Risorse statali andarono alle imprese pubbliche e assicurarono incentivi creditizi e fiscali e contributi a fondo perduto ai privati. Vennero realizzate, in parte, infrastrutture e servizi. La concentrazione degli interventi pubblici nell’industria offriva vantaggi politici più certi alle forze di governo, rispetto a quanto sarebbe potuto avvenire con uno sviluppo graduale e diffuso. Questa politica miope ma efficace, garantiva alle classi dirigenti un potente effetto di immagine e permetteva di attivare lo scambio tra voti e posti di lavoro.
Cominciò così a profilarsi un connubio tra pubblico e privato che ora si sta rivelando catastrofico.

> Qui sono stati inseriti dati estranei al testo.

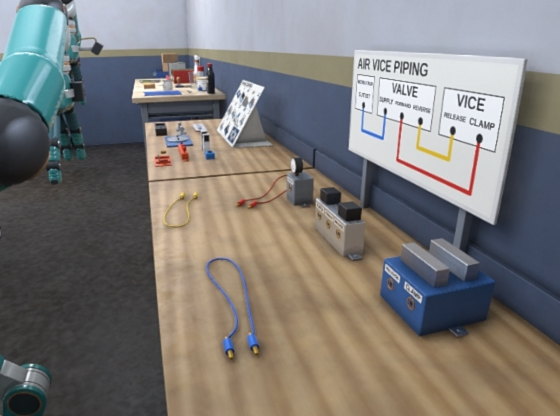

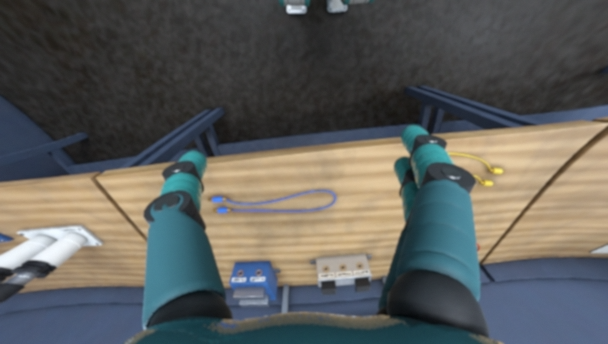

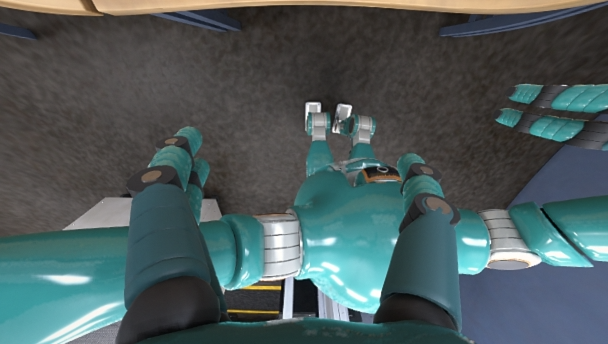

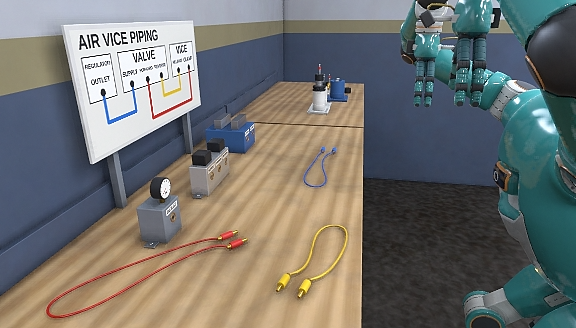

Infatti, assistiamo oggi alla fase della disoccupazione di ritorno in un clima che vede trasformare il territorio in cui sono localizzati i poli industriali in una polveriera di emergenze sociali sempre pronta ad esplodere.
La dimensione degli impianti, la loro elevata intensità di capitale, il ricorso a investimenti anche a fronte di una bassa, talora nulla, redditività, il ricorso smisurato a finanziamenti di istituti di credito non fanno dell’industria, di base soprattutto, un candidato credibile per lo sviluppo di un’area con grande disponibilità di manodopera scarsamente qualificata come è l’Irpinia.
Le grandi dimensioni produttive richiesero non solo ingenti capitali, ma anche e soprattutto suolo su cui localizzare gli impianti e le infrastrutture necessarie per la movimentazione dei fattori produttivi, entrando in competizione con altri usi del territorio e producendo su di esso pericolosi effetti di polarizzazione, le cui conseguenze sono ancora oggi evidenti.
La maggior parte di queste industrie è ormai inattiva, altre in fase di ristrutturazione e di riconversione, altre ancora soggette a piani di risanamento e bonifica ambientale. In molti casi rappresentano una sorta di “archeologia industriale” dal futuro ancora tutto da esplorare. Ma tutte, indistintamente, hanno segnato, nel bene e nel male, più o meno profondamente, l’organizzazione di un territorio che si espande ben al di là dei meri ambiti di localizzazione.